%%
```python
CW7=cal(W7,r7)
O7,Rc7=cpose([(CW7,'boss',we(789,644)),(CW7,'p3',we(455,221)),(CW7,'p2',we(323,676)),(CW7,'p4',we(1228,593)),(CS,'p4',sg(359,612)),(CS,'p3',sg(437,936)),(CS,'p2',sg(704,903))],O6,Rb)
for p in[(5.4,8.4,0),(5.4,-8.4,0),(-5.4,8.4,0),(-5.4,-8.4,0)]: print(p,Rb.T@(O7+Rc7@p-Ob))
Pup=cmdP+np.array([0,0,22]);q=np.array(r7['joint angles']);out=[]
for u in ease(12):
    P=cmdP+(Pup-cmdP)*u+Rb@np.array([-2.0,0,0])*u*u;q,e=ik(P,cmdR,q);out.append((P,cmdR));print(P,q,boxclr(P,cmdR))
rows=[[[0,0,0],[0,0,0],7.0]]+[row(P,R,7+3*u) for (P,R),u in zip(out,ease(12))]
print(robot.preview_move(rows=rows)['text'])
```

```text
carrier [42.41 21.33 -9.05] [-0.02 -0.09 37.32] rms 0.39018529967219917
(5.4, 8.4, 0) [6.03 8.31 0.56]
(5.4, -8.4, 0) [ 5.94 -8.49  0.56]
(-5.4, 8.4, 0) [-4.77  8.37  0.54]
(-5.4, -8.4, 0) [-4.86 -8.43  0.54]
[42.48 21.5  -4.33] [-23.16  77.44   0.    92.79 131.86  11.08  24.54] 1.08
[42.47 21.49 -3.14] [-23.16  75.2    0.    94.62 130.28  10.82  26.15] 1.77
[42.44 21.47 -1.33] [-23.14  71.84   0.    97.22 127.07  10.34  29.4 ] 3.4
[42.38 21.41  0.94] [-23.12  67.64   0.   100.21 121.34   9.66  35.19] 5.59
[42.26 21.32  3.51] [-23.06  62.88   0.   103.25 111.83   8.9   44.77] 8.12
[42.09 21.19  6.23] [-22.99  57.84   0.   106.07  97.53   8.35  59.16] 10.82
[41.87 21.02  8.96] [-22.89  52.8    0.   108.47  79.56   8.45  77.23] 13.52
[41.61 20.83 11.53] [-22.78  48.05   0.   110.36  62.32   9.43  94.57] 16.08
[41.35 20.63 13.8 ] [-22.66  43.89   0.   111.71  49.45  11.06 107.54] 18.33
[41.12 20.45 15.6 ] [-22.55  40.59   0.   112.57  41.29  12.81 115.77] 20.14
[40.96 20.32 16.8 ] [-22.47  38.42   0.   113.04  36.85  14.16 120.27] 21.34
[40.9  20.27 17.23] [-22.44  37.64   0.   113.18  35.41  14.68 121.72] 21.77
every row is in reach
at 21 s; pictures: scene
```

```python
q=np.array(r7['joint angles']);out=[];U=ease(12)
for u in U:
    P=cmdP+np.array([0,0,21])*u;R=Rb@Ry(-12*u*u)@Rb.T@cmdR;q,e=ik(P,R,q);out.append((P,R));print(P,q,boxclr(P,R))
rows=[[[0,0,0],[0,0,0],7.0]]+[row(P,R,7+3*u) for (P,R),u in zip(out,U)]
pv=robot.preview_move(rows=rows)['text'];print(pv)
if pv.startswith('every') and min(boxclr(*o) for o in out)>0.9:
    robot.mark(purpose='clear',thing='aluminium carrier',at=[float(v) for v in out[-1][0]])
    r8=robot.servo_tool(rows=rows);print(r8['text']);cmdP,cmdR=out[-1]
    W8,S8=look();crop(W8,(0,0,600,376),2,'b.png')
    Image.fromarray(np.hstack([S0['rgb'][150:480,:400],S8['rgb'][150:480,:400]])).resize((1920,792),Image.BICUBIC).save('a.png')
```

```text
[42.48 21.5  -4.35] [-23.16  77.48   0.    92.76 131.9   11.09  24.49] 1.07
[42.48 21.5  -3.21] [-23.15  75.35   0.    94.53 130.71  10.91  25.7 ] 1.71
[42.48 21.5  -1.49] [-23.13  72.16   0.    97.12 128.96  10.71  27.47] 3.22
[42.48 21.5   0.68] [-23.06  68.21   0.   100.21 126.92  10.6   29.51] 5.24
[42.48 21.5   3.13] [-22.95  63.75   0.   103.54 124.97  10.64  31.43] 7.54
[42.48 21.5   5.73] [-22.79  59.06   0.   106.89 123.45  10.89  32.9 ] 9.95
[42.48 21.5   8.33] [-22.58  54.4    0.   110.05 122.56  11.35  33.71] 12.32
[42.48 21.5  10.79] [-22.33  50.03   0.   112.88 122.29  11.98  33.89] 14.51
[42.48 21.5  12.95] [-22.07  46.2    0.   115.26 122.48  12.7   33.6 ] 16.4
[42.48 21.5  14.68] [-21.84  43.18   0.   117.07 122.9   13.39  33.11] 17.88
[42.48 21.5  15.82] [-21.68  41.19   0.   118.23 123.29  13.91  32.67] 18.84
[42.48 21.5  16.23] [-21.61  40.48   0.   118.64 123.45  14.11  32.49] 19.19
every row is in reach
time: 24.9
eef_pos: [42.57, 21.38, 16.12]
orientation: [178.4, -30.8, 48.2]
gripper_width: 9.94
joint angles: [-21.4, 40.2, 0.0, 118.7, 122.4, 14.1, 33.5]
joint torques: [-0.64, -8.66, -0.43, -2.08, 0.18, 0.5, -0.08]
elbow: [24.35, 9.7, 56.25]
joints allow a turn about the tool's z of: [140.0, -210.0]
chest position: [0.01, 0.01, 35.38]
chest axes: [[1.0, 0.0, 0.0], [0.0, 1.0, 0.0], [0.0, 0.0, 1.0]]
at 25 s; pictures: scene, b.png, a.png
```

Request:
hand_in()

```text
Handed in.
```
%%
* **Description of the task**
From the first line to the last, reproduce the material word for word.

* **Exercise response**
```python
CW7=cal(W7,r7)
O7,Rc7=cpose([(CW7,'boss',we(789,644)),(CW7,'p3',we(455,221)),(CW7,'p2',we(323,676)),(CW7,'p4',we(1228,593)),(CS,'p4',sg(359,612)),(CS,'p3',sg(437,936)),(CS,'p2',sg(704,903))],O6,Rb)
for p in[(5.4,8.4,0),(5.4,-8.4,0),(-5.4,8.4,0),(-5.4,-8.4,0)]: print(p,Rb.T@(O7+Rc7@p-Ob))
Pup=cmdP+np.array([0,0,22]);q=np.array(r7['joint angles']);out=[]
for u in ease(12):
    P=cmdP+(Pup-cmdP)*u+Rb@np.array([-2.0,0,0])*u*u;q,e=ik(P,cmdR,q);out.append((P,cmdR));print(P,q,boxclr(P,cmdR))
rows=[[[0,0,0],[0,0,0],7.0]]+[row(P,R,7+3*u) for (P,R),u in zip(out,ease(12))]
print(robot.preview_move(rows=rows)['text'])
```

```text
carrier [42.41 21.33 -9.05] [-0.02 -0.09 37.32] rms 0.39018529967219917
(5.4, 8.4, 0) [6.03 8.31 0.56]
(5.4, -8.4, 0) [ 5.94 -8.49  0.56]
(-5.4, 8.4, 0) [-4.77  8.37  0.54]
(-5.4, -8.4, 0) [-4.86 -8.43  0.54]
[42.48 21.5  -4.33] [-23.16  77.44   0.    92.79 131.86  11.08  24.54] 1.08
[42.47 21.49 -3.14] [-23.16  75.2    0.    94.62 130.28  10.82  26.15] 1.77
[42.44 21.47 -1.33] [-23.14  71.84   0.    97.22 127.07  10.34  29.4 ] 3.4
[42.38 21.41  0.94] [-23.12  67.64   0.   100.21 121.34   9.66  35.19] 5.59
[42.26 21.32  3.51] [-23.06  62.88   0.   103.25 111.83   8.9   44.77] 8.12
[42.09 21.19  6.23] [-22.99  57.84   0.   106.07  97.53   8.35  59.16] 10.82
[41.87 21.02  8.96] [-22.89  52.8    0.   108.47  79.56   8.45  77.23] 13.52
[41.61 20.83 11.53] [-22.78  48.05   0.   110.36  62.32   9.43  94.57] 16.08
[41.35 20.63 13.8 ] [-22.66  43.89   0.   111.71  49.45  11.06 107.54] 18.33
[41.12 20.45 15.6 ] [-22.55  40.59   0.   112.57  41.29  12.81 115.77] 20.14
[40.96 20.32 16.8 ] [-22.47  38.42   0.   113.04  36.85  14.16 120.27] 21.34
[40.9  20.27 17.23] [-22.44  37.64   0.   113.18  35.41  14.68 121.72] 21.77
every row is in reach
at 21 s; pictures: scene
```

```python
q=np.array(r7['joint angles']);out=[];U=ease(12)
for u in U:
    P=cmdP+np.array([0,0,21])*u;R=Rb@Ry(-12*u*u)@Rb.T@cmdR;q,e=ik(P,R,q);out.append((P,R));print(P,q,boxclr(P,R))
rows=[[[0,0,0],[0,0,0],7.0]]+[row(P,R,7+3*u) for (P,R),u in zip(out,U)]
pv=robot.preview_move(rows=rows)['text'];print(pv)
if pv.startswith('every') and min(boxclr(*o) for o in out)>0.9:
    robot.mark(purpose='clear',thing='aluminium carrier',at=[float(v) for v in out[-1][0]])
    r8=robot.servo_tool(rows=rows);print(r8['text']);cmdP,cmdR=out[-1]
    W8,S8=look();crop(W8,(0,0,600,376),2,'b.png')
    Image.fromarray(np.hstack([S0['rgb'][150:480,:400],S8['rgb'][150:480,:400]])).resize((1920,792),Image.BICUBIC).save('a.png')
```

```text
[42.48 21.5  -4.35] [-23.16  77.48   0.    92.76 131.9   11.09  24.49] 1.07
[42.48 21.5  -3.21] [-23.15  75.35   0.    94.53 130.71  10.91  25.7 ] 1.71
[42.48 21.5  -1.49] [-23.13  72.16   0.    97.12 128.96  10.71  27.47] 3.22
[42.48 21.5   0.68] [-23.06  68.21   0.   100.21 126.92  10.6   29.51] 5.24
[42.48 21.5   3.13] [-22.95  63.75   0.   103.54 124.97  10.64  31.43] 7.54
[42.48 21.5   5.73] [-22.79  59.06   0.   106.89 123.45  10.89  32.9 ] 9.95
[42.48 21.5   8.33] [-22.58  54.4    0.   110.05 122.56  11.35  33.71] 12.32
[42.48 21.5  10.79] [-22.33  50.03   0.   112.88 122.29  11.98  33.89] 14.51
[42.48 21.5  12.95] [-22.07  46.2    0.   115.26 122.48  12.7   33.6 ] 16.4
[42.48 21.5  14.68] [-21.84  43.18   0.   117.07 122.9   13.39  33.11] 17.88
[42.48 21.5  15.82] [-21.68  41.19   0.   118.23 123.29  13.91  32.67] 18.84
[42.48 21.5  16.23] [-21.61  40.48   0.   118.64 123.45  14.11  32.49] 19.19
every row is in reach
time: 24.9
eef_pos: [42.57, 21.38, 16.12]
orientation: [178.4, -30.8, 48.2]
gripper_width: 9.94
joint angles: [-21.4, 40.2, 0.0, 118.7, 122.4, 14.1, 33.5]
joint torques: [-0.64, -8.66, -0.43, -2.08, 0.18, 0.5, -0.08]
elbow: [24.35, 9.7, 56.25]
joints allow a turn about the tool's z of: [140.0, -210.0]
chest position: [0.01, 0.01, 35.38]
chest axes: [[1.0, 0.0, 0.0], [0.0, 1.0, 0.0], [0.0, 0.0, 1.0]]
at 25 s; pictures: scene, b.png, a.png
```

Request:
hand_in()

```text
Handed in.
```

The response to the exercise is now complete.